Silvia Federici em seu livro “O Calibã e a Bruxa: Mulheres, Corpo e Acumulação Primitiva”, revela como o desenvolvimento histórico do capitalismo é concomitante à uma política de opressão e extermínio das mulheres. A “construção de uma nova ordem patriarcal, que tornava as mulheres servas da força de trabalho masculina, foi de fundamental importância para o desenvolvimento do capitalismo”. A autora mostra como não temos compreendido a importância do movimento de “caça às bruxas“ na constituição histórica da mulher e de sua influência no papel que ocupam hoje na sociedade. Os movimentos heréticos, comumente, entendidos como movimentos que “negavam a existência de deus”, na verdade, referia-se à movimentos que desejavam construir uma nova dinâmica econômica de produção e, consequentemente, da própria vida, sem a intervenção e influência da igreja e da ideologia cristã. No “Calibã e a Bruxa”, vemos como em muitos lugares, grande parte destes movimentos  “heréticos”, quando não a maioria foram liderados por mulheres que desejam construir uma nova ordem para suas vidas e de suas comunidades. Neste sentido, temos que entender os “três aspectos-chave da transição do feudalismo para o capitalismo: a constituição do corpo proletário em uma máquina de trabalho, a perseguição das mulheres como bruxas e a criação dos “selvagens” e dos “canibais”, tanto na Europa quanto no Novo Mundo”.
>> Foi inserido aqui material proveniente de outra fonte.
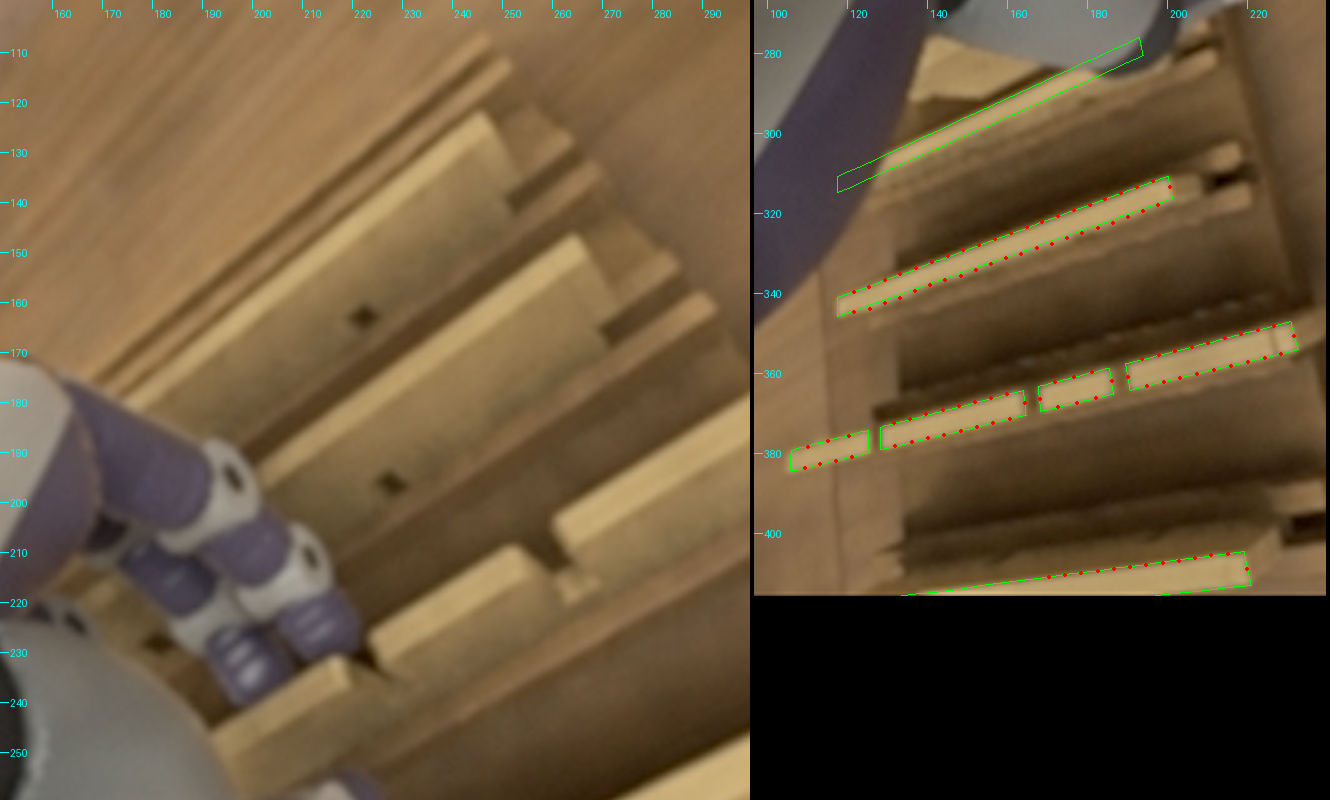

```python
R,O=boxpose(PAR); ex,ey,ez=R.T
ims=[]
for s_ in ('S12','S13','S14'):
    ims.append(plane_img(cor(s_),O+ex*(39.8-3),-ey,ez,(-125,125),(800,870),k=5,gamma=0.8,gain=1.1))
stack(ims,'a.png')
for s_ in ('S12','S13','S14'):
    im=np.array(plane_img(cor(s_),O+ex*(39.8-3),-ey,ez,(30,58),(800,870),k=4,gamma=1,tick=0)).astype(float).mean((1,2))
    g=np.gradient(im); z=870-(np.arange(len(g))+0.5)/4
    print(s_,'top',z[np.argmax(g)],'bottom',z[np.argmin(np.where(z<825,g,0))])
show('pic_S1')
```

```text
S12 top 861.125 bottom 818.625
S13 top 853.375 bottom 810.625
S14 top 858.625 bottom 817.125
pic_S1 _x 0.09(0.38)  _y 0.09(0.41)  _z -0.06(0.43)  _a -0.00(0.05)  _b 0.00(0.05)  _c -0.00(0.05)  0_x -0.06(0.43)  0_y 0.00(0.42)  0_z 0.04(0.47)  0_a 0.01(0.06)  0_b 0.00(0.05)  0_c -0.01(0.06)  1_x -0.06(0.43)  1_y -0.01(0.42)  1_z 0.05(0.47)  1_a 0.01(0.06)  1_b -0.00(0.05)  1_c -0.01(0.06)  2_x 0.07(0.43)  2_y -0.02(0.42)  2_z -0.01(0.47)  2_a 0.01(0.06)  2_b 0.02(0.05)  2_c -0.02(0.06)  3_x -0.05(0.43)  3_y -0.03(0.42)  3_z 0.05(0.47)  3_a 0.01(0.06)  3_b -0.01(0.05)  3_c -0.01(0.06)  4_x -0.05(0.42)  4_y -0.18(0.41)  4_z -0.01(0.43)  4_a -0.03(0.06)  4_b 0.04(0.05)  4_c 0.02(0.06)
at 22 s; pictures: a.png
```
O patriarcado e a escravidão representam o alfa e ômega das bases do desenvolvimento dos modos modernos de produção capitalista. Portanto, o aumento da violência doméstica é um próprio sintoma da acumulação primitiva, do próprio desenvolvimento dos modos de produção capitalista, que constantemente necessitam se reafirmar sobre as classes que dominam. Será realmente impossível construir uma vida absolutamente livre destas forças de opressão seja para as mulheres, ou para todas as classes que sofrem com os sistemas racista e fascista de controle social porque estes sistemas são, simplesmente, vitais para a própria existência do capitalismo, erigido a partir de um modelo de economia baseado em um sistema alienado de produção. A conscientização de classe é vital para a destruição deste sistema que depende de um certo nível de alienação entre as classes trabalhadoras. Por conseguinte, todas as lutas da esquerda se resumem, de certo modo, na luta contra o imperialismo e contra o sistema capitalista de produção. Apenas a (iminente) vitória do multilateralismo sobre o imperialismo pode oferecer um horizonte de mudanças à todas as classes de um mundo dominado pelos donos dos meios de produção.